River Redux Part II: The Wrath of Phil





DID YOU THINK THAT WAS THE END?

Dear God, no. This is about Phil Spector, after all, and the guy's still alive. Batshit crazy and locked up, but alive.

Until he somehow ended up with scrambled eggs for brains, Spector had a certain talent (not genius - let's save that for cats like Bob Dylan who never ended up killing anyone/rotting in jail) for startling innovation. What today would be called thinking outside the sound booth. The more I listen to this stuff, the stranger it gets: what he was able to do, the way he filtered and watered and plunged, how sound waves bent and quavered. 




I am in considerable distress however, because the deeper into this topic I get, the shallower it is. This is because of the gross limitations of what I call the "YouTube mentality". There may be plenty of recordings of Da Doo Ron Ron, Then He Kissed Me and Unchained Melody on YouTube, but to a recording, they all seem to be "Best Version!", "High Quality!", "Remastered!" - in other words, STEREO, which is not what Spector was thinking about at all. Not at the beginning, certainly, and probably not ever.

He was a traditional, even Jurassic sort who liked sound to be boxed and limited. That way he could truly mix his pigments, smear them together into something that was almost jellied. The upflashing of the chorus on River Deep, Mountain High reminds me of a brush fire surging out of control on a mountaintop at midnight: but there's nothing to see, not even smoke. Just a sudden flash of heat singeing the hairs on your face.




Somehow - I don't know how because the technical aspects of this subject don't interest me - someone has taken these amazing mono puzzle-boxes of sound and s-t-r-e-t-c-h-e-d them out, separating the auditory blur neatly into its component parts. No longer are all the musicians sitting in a 95-degree, semi-lighted box with a tiny, demonic, sweaty producer pacing back and forth and shouting abuse at them in a tinny Bronx accent.

Now, the drums are over HERE, and the string section is over HERE, and the chorus is - and you get the picture. Everyone is exactly where they'd be in a proper recording setup. None of this primitive Gold Star Studio shit, no sir. 
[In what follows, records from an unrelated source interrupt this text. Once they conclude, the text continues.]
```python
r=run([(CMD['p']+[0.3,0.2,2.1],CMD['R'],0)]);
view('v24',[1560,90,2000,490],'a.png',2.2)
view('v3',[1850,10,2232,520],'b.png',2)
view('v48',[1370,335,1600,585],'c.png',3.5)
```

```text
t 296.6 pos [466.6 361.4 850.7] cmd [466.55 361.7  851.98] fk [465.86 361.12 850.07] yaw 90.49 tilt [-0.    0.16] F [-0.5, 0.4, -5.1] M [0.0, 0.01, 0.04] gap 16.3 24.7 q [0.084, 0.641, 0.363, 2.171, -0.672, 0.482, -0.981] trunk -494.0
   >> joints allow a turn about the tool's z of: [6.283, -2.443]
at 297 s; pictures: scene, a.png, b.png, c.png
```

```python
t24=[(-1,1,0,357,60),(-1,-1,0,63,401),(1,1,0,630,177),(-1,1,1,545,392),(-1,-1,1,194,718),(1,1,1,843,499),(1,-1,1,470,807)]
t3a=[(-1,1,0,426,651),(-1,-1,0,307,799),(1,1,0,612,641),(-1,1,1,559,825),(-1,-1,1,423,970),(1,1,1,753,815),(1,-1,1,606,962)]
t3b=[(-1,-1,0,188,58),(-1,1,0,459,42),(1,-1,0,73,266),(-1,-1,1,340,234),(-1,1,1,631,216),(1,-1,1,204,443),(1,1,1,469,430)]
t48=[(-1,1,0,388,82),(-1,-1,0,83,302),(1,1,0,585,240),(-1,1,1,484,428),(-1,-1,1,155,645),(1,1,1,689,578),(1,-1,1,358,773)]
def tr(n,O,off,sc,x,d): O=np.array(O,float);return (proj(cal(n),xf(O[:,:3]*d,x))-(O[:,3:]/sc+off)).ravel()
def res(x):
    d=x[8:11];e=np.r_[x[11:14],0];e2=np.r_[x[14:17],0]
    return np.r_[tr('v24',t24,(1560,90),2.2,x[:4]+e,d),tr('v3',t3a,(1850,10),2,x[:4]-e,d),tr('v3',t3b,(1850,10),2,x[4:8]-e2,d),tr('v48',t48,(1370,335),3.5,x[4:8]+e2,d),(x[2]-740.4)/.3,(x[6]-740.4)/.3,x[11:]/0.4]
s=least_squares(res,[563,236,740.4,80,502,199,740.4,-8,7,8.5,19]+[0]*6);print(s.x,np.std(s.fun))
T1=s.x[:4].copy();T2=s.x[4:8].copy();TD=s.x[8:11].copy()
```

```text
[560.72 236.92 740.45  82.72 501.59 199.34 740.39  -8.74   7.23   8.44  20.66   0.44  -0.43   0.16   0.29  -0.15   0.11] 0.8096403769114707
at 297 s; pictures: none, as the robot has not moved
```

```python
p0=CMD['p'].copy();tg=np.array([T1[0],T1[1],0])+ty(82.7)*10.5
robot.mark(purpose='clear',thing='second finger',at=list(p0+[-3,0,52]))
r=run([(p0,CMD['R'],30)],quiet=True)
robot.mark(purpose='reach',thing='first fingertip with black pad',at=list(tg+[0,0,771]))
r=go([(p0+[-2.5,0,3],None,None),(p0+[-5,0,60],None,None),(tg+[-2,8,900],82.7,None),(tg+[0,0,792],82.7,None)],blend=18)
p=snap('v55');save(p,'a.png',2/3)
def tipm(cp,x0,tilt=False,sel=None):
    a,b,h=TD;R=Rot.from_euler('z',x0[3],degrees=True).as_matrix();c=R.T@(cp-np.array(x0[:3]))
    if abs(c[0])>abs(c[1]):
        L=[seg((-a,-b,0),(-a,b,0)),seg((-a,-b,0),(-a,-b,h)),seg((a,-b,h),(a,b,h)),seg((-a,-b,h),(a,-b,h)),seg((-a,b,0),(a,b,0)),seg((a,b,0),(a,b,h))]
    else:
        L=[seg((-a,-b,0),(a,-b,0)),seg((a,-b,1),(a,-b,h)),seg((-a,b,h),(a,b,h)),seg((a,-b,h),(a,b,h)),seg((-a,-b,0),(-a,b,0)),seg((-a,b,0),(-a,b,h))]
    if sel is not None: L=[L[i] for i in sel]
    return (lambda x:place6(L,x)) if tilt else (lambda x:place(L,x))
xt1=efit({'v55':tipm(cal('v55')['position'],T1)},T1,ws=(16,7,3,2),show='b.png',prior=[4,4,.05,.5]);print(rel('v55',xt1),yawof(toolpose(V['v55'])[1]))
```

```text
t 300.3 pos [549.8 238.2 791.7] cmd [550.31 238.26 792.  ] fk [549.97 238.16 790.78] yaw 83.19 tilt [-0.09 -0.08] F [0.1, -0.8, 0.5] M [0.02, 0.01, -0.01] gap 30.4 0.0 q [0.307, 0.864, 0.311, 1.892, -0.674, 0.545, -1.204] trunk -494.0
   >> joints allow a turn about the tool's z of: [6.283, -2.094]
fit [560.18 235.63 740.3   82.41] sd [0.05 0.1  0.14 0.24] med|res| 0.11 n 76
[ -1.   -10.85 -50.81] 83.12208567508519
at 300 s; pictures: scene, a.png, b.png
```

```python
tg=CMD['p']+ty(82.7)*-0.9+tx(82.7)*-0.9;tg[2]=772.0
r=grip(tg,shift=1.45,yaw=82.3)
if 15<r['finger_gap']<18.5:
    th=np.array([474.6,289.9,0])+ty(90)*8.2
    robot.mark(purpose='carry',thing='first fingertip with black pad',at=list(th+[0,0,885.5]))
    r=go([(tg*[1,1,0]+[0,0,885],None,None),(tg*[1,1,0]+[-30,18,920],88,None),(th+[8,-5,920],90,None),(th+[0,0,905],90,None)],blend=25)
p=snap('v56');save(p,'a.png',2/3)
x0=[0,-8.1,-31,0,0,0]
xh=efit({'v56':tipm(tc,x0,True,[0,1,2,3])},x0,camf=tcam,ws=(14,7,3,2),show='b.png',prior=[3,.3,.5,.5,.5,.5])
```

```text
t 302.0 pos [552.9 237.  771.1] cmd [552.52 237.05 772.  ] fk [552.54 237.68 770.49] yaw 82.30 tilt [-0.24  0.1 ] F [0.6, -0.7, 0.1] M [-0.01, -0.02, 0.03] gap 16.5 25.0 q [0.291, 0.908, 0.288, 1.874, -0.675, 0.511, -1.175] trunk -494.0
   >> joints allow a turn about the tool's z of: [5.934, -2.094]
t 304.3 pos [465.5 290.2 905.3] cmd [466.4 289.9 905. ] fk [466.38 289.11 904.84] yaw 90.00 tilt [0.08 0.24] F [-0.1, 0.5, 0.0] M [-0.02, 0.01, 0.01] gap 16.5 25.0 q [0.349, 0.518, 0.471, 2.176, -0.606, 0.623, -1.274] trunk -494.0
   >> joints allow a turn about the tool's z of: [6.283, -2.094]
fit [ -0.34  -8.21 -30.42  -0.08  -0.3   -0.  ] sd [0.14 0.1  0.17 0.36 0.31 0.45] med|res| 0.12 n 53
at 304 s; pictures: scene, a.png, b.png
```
No more sweatbox, no more smeared pigments. It has all been pulled apart like the individual colours in white light.

So is that good?

According to YouTube, which seems to have its head back in the early '80s somewhere, why, gosh, yes! Isn't stereo always better than mono? What can you be thinking? "It's a mono record, a really old one. Ohhhh. Guess I'd better throw it away, then. Put it in the oven and make a sculpture out of it. Flea market stuff." 

This is the very same mentality that caused people to tack orange shag carpet down over glorious distressed hardwood, its gloss so deep you could see yourself. The kind of thing that still makes realtors scream when it's finally ripped up. 

Enhanced. Best version. Best sound. Stereo!! Dad showing off the New Stereo to guests, putting on some thundering Beethoven symphony with the bass turned up full because thundering bass is always a sign of a Good Stereo. And stereo, it's, you know, it's like better than that old thing, mono. Listen, the sound comes out of both sides! And you can't play your stereo records on a mono player or you'll ruin them. (Or else you can't play your mono records on a stereo player.)




It shocks me that YouTube still thinks that way. Even old Caruso records are souped up so that they "sound like" stereo. Why? They're not. The recording method in 1910 consisted of a horn, a rubber tube and a stylus making a little groove in wax. These restorations or whatever they call them often sound as if they're coming from inside a five-thousand-mile-long cigar tube or a deep well made of cheap aluminum. Weird squeaks and fragments of chopped-up feedback completely wreck the beauty of the music. It's depressing. 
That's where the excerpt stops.